In-vitro examination of the electrical conduction characteristics and the beating of cardiomyocytes can be done using Microelectrode arrays(MEAs). The microelectrodes continuously monitor the electrical activity of the active cardiac cells on a microsecond timescale and presents a precise data based on that. Since the introduction of MEAs, many efforts have been made by scientists to evolve this technology by means of microfabrication. Previously, planar metallic electrodes were mostly used for this study but they could not penetrate the dead cells and reach the active cell layers. To overcome this, protruding 3-D microelectrodes were introduced that could puncture the dead tissues and reach the active cells for effective recording of cardiac electrical potentials.

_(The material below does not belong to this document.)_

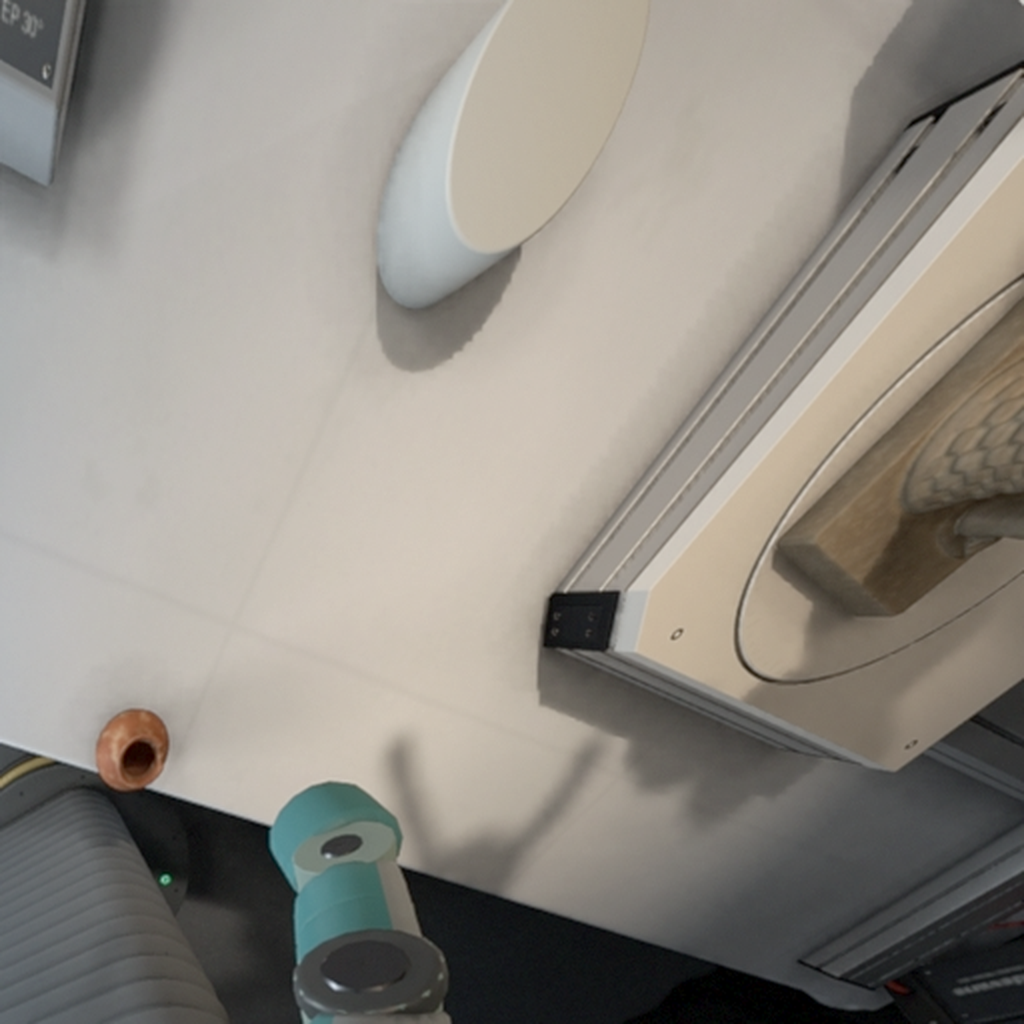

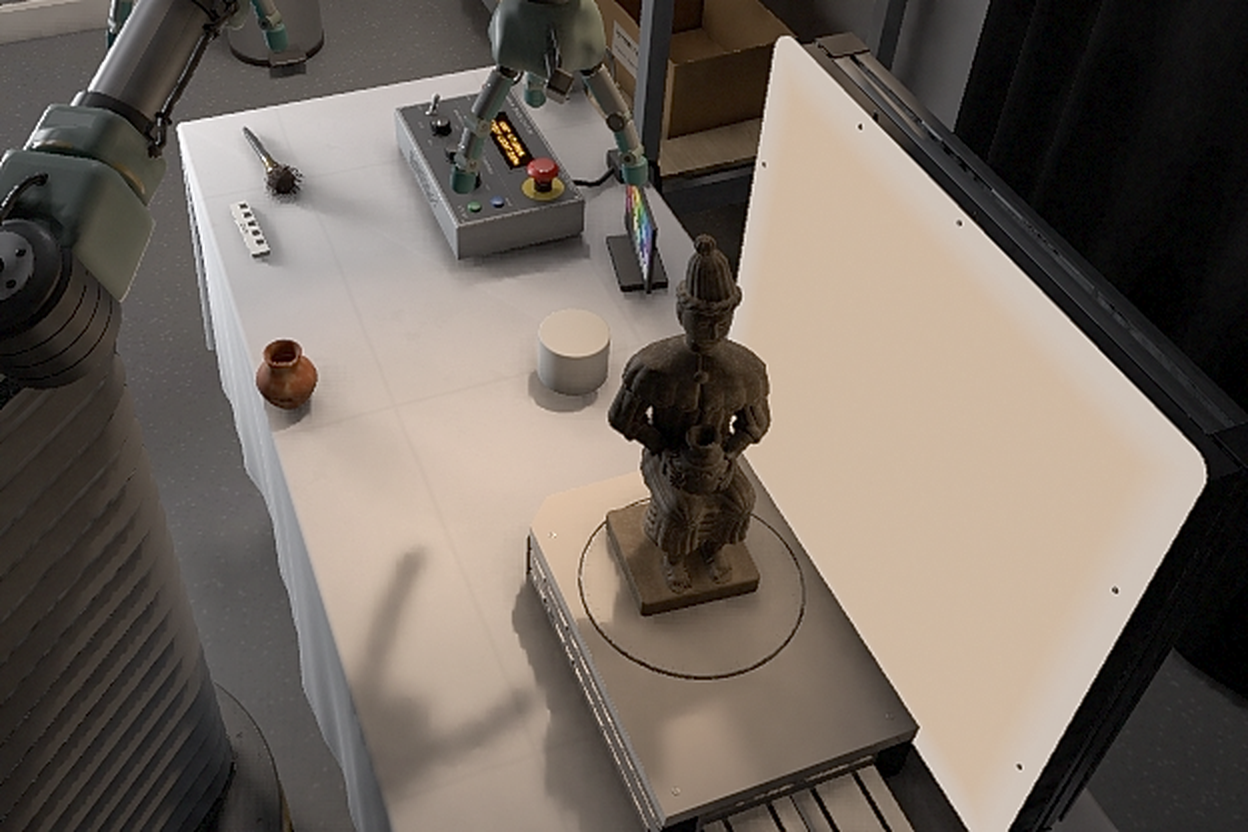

The characteristics of an electrode are defined by the characteristics of the material used to develop it. In this paper, we focus on the fabrication of cylindrical 3-dimensional Glassy Carbon microelectrode arrays (MEAs) for analyzing cell preparations from cardiac tissues. In order to improve the electrical properties of the commercially available electrodes, we have used a highly conductive material for fabrication. Glassy Carbon microelectrodes were fabricated by the pyrolysis of SU-8 microelectrodes which were developed by a standard lithographic process on Silicon wafer. The ohmic nature and high conductivity of Glassy Carbon makes it a suitable material to be implemented in electrophysiological studies. Further in our work, we have performed the theoretical and structural analysis using Comsol Multiphysics 5.2 considering different geometries of microelectrodes. The skin insertion force is calculated to be 0.012N, which is much lesser than the comprehensive force (15.38N), the maximum bending force (0.885N) and the maximum buckling force (3.28N) per cylindrical microelectrode. The maximum Von Mises stress (as shown in the figure) acting at the base where it is attached to the substrate is found out to be 6.56x10⁶ N/m² for each cylindrical microneedle. Among all the considered geometries, it can be concluded that the fabricated cylindrical microelectrodes penetrate successfully without breaking or bending and causing minimal damage to the cardiac tissues. The slanted tip microelectrode was also favored as it’s design makes it able to easily pierce the cardiac cell layers. However, the Maximum Von Mises stress distribution showed that the stress at the tip was much higher than the Yield strength of Glassy Carbon (4Gpa) making it evident that the tip might break while penetrating. With the theoretical and simulation analysis performed we were thus able to optimize the geometry and establish that Glassy Carbon proves to be a good material for fabrication of 3D microelectrode arrays.